Julien Cavalier qui les a consultés tous deux a pu d’un trait résumer leur relation :
« Cinq soirs par semaine le Dr A. et le Dr D. se retrouvent dans un obscur petit restaurant chinois de la rue Boyer-Barret […] Nous pourrions croire que le Dr D. et le Dr A. s’apprécient étant donné la nature de leurs échanges et la fréquence de leurs entrevues mais cela constituerait une grave erreur. Ils se vouent réciproquement un mépris très particulier. »
C’est au lecteur maintenant de participer à cette heureuse et stimulante détestation.
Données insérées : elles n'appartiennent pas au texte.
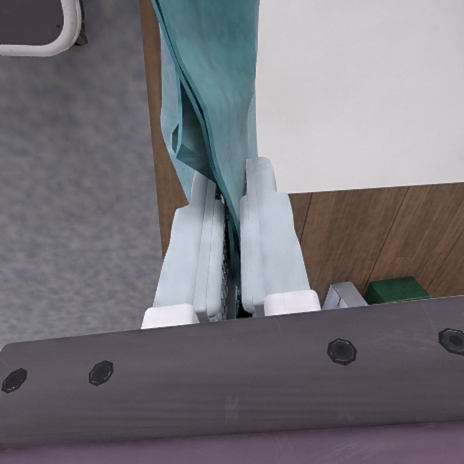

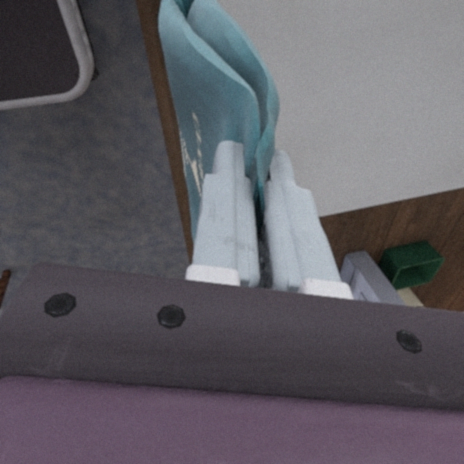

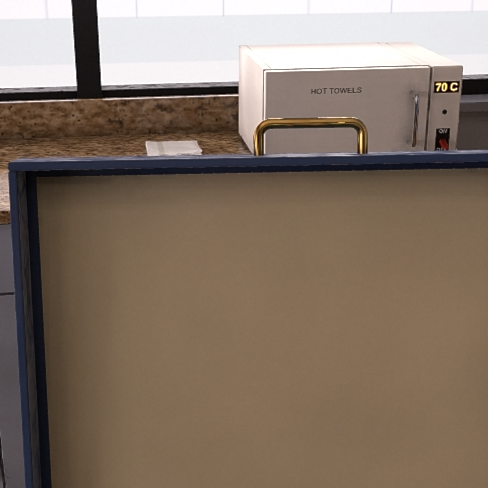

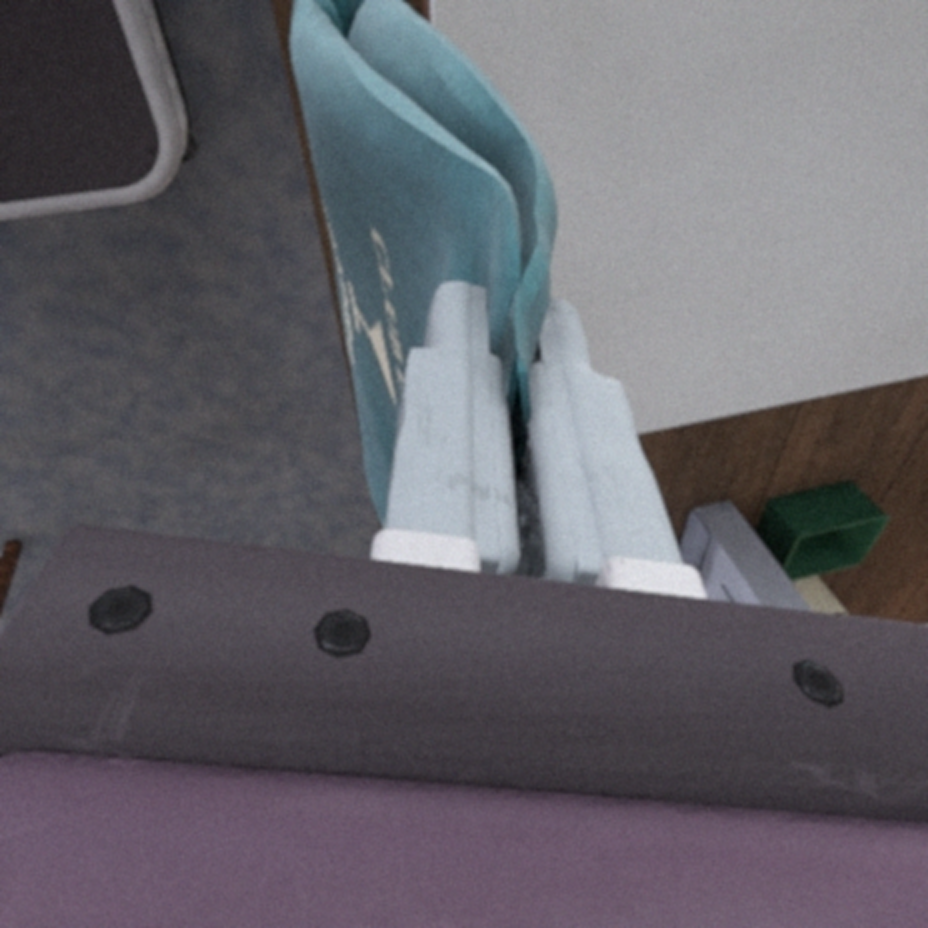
Le 3 juin 2018, le Professor-Doktor Schnitzel, doyen de la faculté de Médecine de Wien, écrivait ceci :
« Lorsque les éditions Le Coudrier me firent l’honneur de solliciter une présentation de cet ouvrage, mon esprit fut le siège d’un dilemme presque insoluble. D’une part, le souvenir de ces deux étudiants d’alors n’était pas sans irriter ma plume : je voyais à nouveau ces insupportables carabins, pétris d’orgueil, qui prétendaient pouvoir se dispenser de mon enseignement. D’autre part, il fallait me résoudre à l’évidence : la publication de cette correspondance constituait un apport décisif à la littérature médicale. Il s’agit bien en effet d’un document de première main, auquel les générations futures devront se référer, essentiel à la compréhension de notre Siècle nouveau, nécessaire pour éclairer la marche du Progrès scientifique.
De notre bonne ville de Wien, c’est avec émotion que je salue mes désormais héroïques Confrères, les Dr Aperstein et Decourtsberg.
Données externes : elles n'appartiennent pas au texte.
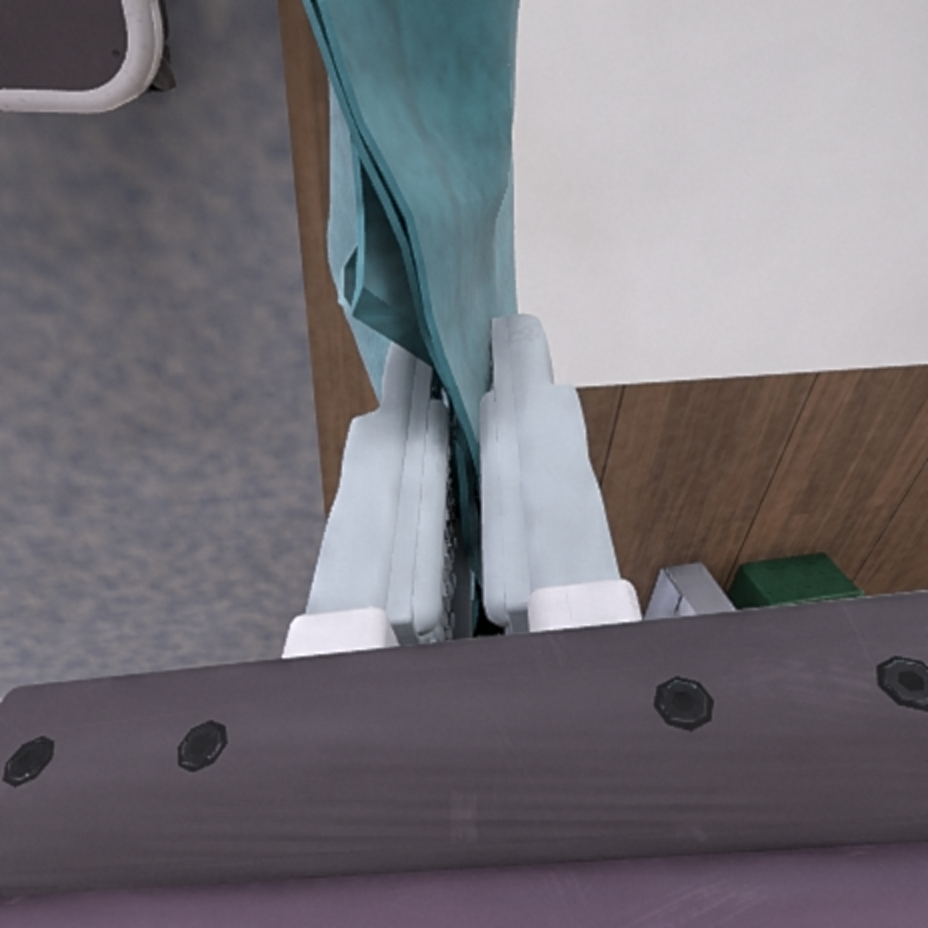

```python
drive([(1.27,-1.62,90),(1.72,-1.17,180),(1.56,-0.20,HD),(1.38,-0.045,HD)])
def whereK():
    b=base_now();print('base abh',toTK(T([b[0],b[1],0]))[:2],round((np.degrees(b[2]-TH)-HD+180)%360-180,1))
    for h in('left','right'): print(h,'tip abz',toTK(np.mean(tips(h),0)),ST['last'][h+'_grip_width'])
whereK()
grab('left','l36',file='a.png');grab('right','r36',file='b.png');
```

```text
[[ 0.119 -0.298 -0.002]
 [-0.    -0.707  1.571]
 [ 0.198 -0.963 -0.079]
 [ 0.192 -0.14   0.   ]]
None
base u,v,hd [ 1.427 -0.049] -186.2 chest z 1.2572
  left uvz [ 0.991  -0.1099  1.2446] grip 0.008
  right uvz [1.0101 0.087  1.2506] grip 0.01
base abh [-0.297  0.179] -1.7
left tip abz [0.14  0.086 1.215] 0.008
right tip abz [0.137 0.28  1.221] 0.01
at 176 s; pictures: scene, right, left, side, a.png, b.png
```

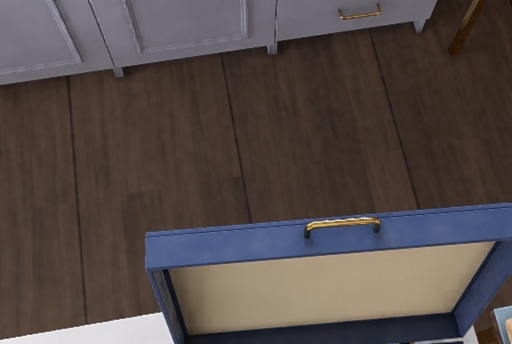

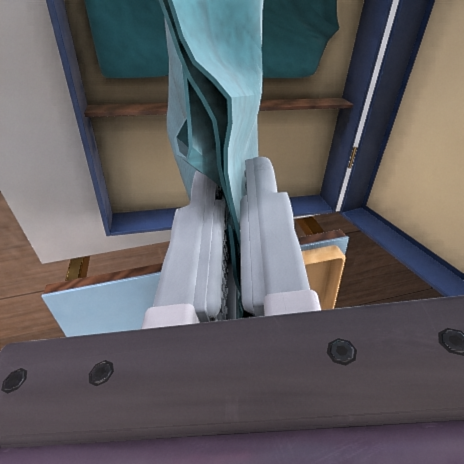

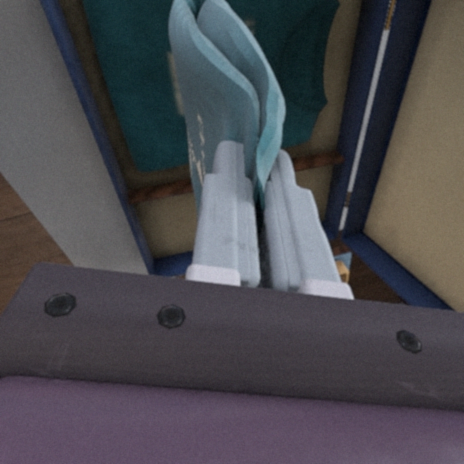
Et que vive la Science médicale ! »
Extrait
23/02/2017
Cher Confrère,
Merci de votre diagnostic.
Après examens complémentaires.
Le patient souffrirait d’un syndrome Twill avec aggravation en forme de petit col français. Intervention requise pour éviter toute hirondelle de renfort. Concernant les lunettes, le grossissement Wayfarer me semble anachronique, un Caravan eût été plus judicieux.
Vôtre,
Dr Decourtsberg
23/02/2017
Cher Confrère,
votre savoir m’impressionne : qu’est-ce donc que le grossissement Wayfarer ? On devine que votre patientèle est essentiellement composée de célébrités – moi, humble praticien du XIV<sup>e</sup>, qui ne (mal)traite que des plumitifs désargentés et mal attifés (avec 2 t ?) que j’espère néanmoins hâter vers la tombe – … Je ne doute pas que vous aurez la bonté de me présenter à la jet society un de ces jours, au bar du Meurice ou ailleurs…
Vôtre,
Dr Aperstein
23/02/2017
Cher Confrère,
Vous impressionner me ravit d’autant que je sens bourgeonner en vous comme prémices admiratives me concernant.
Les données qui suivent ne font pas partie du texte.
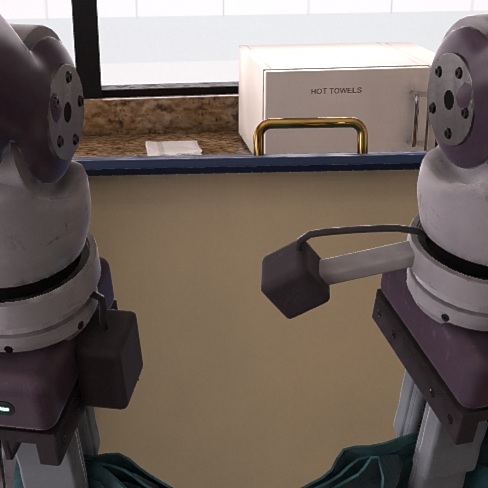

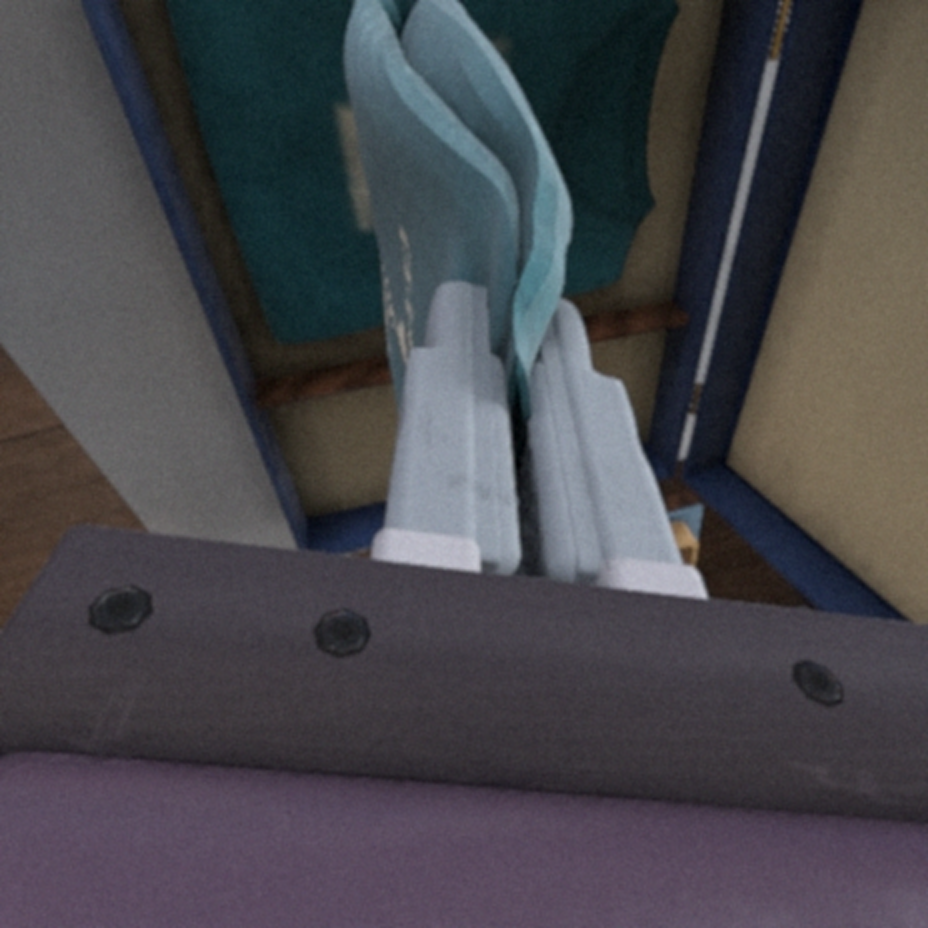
Le grossissement Wayfarer : modèle unique de scanner Ray-Ban auquel je préfère pour ma part le Caravan, lumière préprintanière oblige. Il offre une précision non égalée lorsqu’il est augmenté d’un recouvrement Super 150s que je vous recommande pour votre cabinet.
Je vous envie cette philanthropie, voici bien longtemps que j’ai renoncé à toute forme de maltraitance populaire. […]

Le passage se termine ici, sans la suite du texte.